La charge de la preuve de la lésion repose sur le demandeur. Tous les moyens de preuve sont admissibles. Le juge peut, le cas échéant, ordonner une expertise pour vérifier la lésion alléguée par le demandeur. Il n'est toutefois pas lié par le rapport de l'expert et reste souverain pour apprécier la lésion ou non de plus du quart (Cass. Civ., 19 oct. 1960).

Il est à noter que l'action en rescision pour lésion se prescrit par 5 ans (article 1304 du Code civil). Ce délai court à compter du jour où été conclu l'acte lésionnaire et non du jour de la découverte du vice qui entache l'acte (Cass. Civ., 23 février 1921).

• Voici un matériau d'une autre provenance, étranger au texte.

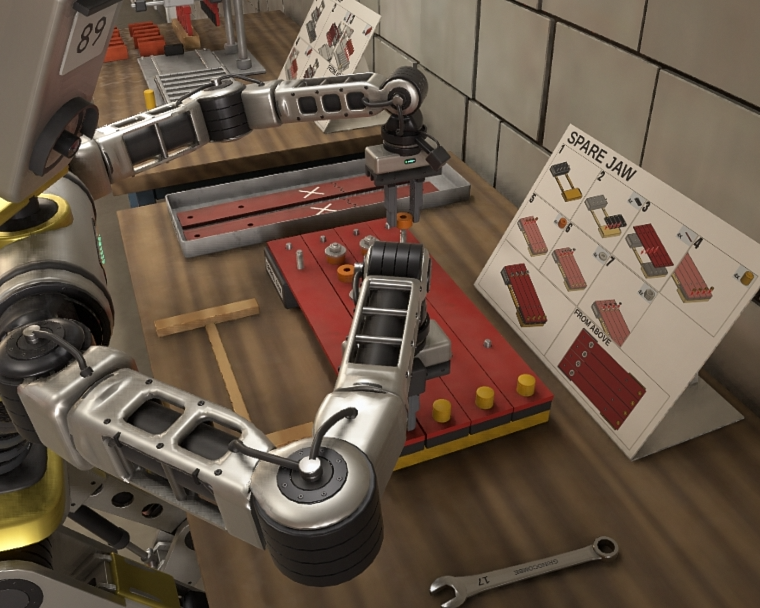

Enfin, certains actes faisant cesser l'indivision ne sont toutefois pas sujet à rescision pour lésion. La cour de cassation a ainsi rejeté l'action en rescision en cas de divorce sur requête conjointe en raison du caractère indissociable du prononcé du divorce et de l'homologation judiciaire de la convention (Cour de cassation. 2e civ., 6 mai 1987 n° 86-10.107).

Aujourd’hui, l'époux copartageant ayant subi une lésion de plus du quart dans le partage de la communauté dispose d'une action en complément de part dans les conditions des articles 889 à 891 du Code Civil, issus de la loi du 23 juin 2006, qui se substitue à l'ancienne rescision pour lésion dans le partage (article 887 ancien du code civil). Pour apprécier s'il y a eu lésion, les objets sont toujours estimés suivant leur valeur à l'époque du partage. Et "l'action en complément de part se prescrit par deux ans à compter du partage" (article 889, al. 2 du code civil). En outre, cette action n’est pas ouverte dans le cas où la convention de liquidation-partage a été homologuée par le juge du divorce.

Aucun autre recours ne tendrait à s’y substituer.